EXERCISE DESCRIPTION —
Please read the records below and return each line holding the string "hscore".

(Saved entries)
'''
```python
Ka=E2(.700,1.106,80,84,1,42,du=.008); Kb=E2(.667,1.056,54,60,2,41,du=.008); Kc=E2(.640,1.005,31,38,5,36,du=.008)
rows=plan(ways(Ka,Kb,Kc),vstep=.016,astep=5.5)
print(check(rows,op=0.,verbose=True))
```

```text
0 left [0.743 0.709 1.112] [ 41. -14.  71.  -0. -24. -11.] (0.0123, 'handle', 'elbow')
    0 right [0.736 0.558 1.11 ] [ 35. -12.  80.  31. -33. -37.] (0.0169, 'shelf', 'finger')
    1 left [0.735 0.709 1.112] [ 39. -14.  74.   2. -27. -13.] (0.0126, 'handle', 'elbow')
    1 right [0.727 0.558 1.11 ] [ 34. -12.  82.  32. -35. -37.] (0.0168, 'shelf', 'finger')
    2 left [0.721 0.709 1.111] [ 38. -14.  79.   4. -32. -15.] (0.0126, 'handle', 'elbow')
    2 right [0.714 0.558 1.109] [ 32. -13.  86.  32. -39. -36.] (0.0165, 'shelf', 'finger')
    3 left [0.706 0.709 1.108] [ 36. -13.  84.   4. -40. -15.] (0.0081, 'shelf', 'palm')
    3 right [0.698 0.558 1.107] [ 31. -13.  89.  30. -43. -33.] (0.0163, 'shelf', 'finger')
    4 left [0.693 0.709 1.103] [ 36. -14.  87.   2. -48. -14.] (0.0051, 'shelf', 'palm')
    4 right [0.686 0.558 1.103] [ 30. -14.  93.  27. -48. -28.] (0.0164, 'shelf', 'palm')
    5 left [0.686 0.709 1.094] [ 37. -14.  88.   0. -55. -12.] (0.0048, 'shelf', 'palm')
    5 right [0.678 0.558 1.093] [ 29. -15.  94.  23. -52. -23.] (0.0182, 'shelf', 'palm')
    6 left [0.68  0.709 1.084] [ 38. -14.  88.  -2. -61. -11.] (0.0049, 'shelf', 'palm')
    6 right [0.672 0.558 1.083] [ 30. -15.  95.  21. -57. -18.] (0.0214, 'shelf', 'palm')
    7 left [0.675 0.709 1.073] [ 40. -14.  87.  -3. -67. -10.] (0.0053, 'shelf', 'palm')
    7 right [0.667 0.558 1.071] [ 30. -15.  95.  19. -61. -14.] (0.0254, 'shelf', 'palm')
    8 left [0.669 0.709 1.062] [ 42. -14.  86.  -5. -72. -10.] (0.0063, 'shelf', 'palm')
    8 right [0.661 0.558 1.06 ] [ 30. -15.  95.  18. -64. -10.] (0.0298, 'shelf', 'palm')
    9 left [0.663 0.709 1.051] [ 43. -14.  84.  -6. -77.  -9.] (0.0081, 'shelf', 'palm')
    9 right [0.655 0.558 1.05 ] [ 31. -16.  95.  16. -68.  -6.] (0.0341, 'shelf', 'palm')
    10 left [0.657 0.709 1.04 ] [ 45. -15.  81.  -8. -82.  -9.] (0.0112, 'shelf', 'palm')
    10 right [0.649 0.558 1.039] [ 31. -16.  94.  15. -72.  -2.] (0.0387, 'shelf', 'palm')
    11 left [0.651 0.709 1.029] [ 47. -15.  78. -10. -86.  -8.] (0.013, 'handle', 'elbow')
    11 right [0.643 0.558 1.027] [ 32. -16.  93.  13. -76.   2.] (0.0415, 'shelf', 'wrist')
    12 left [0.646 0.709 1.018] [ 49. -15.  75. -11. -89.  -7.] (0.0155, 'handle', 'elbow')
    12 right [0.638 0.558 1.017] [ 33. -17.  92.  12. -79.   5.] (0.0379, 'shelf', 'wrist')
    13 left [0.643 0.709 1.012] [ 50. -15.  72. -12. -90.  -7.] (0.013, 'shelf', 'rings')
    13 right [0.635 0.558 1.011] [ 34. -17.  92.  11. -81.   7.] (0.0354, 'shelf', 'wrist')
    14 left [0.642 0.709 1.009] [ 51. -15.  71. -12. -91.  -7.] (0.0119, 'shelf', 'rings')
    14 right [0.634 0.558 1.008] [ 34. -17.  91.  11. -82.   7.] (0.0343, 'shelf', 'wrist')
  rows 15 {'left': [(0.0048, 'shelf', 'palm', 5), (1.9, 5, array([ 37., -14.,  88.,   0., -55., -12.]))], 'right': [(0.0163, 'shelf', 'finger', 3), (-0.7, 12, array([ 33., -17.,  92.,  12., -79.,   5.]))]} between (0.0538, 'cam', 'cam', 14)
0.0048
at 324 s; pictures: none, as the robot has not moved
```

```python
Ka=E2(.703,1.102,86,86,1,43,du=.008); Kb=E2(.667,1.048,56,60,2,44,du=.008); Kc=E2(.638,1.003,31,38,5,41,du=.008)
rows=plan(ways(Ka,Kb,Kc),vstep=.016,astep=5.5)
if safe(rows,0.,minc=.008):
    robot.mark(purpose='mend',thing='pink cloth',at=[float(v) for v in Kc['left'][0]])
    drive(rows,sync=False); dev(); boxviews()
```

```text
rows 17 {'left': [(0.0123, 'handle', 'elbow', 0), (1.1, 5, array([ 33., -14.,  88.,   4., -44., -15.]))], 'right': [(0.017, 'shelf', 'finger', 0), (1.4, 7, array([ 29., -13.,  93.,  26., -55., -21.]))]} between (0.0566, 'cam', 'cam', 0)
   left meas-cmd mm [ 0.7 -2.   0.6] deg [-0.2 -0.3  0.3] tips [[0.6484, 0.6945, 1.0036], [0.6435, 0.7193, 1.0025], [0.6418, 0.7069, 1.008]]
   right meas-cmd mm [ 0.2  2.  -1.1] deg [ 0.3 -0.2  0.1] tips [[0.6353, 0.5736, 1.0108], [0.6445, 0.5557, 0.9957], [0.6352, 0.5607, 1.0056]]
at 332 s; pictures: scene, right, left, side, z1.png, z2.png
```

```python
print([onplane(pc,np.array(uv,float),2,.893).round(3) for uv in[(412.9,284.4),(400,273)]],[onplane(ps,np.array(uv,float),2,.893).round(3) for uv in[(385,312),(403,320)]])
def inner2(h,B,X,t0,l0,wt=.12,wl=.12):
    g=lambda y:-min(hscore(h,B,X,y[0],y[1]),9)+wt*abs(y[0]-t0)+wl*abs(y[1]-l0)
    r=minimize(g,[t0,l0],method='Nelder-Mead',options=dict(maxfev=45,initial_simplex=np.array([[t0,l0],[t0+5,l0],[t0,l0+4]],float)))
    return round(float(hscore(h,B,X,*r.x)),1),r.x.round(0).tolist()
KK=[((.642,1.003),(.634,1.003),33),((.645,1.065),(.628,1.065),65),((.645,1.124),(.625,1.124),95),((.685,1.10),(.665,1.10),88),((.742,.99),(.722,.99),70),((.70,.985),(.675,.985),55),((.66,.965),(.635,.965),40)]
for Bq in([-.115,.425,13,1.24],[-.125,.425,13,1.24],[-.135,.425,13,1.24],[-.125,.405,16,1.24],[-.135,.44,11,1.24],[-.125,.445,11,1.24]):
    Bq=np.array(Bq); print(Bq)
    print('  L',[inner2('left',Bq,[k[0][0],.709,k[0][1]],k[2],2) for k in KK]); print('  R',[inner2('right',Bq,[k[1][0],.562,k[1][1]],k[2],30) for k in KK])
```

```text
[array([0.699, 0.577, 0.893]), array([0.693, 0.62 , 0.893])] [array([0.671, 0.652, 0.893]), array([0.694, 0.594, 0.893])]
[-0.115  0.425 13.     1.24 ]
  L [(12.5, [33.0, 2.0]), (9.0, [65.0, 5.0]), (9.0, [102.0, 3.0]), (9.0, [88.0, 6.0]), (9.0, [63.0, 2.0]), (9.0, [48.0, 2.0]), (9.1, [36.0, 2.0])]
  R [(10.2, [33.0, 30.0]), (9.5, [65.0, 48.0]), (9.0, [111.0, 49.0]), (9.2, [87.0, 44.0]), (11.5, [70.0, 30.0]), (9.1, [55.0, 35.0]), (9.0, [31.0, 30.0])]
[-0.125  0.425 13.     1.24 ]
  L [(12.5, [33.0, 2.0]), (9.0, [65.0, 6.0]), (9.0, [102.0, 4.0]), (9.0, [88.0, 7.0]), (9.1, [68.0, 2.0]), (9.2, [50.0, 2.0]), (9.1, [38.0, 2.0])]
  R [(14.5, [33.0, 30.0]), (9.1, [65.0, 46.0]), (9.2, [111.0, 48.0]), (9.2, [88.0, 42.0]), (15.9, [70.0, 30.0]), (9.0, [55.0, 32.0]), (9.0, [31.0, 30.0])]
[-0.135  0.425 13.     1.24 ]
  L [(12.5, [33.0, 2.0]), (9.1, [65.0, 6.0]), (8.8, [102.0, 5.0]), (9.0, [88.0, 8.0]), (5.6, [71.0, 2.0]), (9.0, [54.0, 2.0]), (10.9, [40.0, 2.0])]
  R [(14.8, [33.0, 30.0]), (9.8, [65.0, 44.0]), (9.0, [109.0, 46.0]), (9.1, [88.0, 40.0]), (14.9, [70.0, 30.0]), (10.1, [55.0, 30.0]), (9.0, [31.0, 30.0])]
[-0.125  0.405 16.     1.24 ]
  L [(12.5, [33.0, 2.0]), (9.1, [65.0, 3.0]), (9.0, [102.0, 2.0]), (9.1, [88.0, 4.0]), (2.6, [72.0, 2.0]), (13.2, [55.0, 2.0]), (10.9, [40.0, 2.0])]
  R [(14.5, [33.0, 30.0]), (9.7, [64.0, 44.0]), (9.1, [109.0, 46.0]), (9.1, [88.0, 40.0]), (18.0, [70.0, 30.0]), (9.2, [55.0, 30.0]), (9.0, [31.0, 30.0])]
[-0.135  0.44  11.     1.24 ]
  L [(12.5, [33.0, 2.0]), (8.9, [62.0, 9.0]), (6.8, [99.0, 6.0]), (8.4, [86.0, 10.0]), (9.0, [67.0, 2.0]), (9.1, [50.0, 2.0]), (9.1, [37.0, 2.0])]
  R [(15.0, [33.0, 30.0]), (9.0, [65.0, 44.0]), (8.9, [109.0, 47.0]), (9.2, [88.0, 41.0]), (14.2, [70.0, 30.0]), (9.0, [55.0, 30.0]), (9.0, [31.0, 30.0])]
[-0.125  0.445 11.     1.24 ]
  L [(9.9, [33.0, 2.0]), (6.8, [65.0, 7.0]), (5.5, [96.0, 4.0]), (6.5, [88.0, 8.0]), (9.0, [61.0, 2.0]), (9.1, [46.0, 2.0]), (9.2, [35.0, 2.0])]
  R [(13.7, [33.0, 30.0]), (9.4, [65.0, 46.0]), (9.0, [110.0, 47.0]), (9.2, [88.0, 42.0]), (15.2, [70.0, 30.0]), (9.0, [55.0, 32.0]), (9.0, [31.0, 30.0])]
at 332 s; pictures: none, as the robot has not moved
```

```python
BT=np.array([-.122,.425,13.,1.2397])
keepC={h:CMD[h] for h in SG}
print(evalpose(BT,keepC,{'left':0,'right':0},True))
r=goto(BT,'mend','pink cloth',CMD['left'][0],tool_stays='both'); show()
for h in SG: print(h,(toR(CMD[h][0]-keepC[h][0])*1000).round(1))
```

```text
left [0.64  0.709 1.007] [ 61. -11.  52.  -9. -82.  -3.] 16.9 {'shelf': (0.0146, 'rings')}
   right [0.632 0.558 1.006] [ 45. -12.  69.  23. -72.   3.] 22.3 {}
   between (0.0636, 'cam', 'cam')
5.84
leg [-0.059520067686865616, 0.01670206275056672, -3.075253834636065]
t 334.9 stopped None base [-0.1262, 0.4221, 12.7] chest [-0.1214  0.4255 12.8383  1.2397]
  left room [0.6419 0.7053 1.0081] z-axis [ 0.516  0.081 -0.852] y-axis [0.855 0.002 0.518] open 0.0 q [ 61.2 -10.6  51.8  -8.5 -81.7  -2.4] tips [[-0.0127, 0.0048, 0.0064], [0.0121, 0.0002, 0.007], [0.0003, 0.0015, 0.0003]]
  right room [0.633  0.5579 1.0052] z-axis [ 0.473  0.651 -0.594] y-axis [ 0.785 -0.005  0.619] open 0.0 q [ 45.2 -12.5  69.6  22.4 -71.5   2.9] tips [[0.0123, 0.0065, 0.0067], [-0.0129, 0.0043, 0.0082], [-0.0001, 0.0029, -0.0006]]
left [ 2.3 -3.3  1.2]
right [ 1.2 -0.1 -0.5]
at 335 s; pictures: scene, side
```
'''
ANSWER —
    g=lambda y:-min(hscore(h,B,X,y[0],y[1]),9)+wt*abs(y[0]-t0)+wl*abs(y[1]-l0)
    return round(float(hscore(h,B,X,*r.x)),1),r.x.round(0).tolist()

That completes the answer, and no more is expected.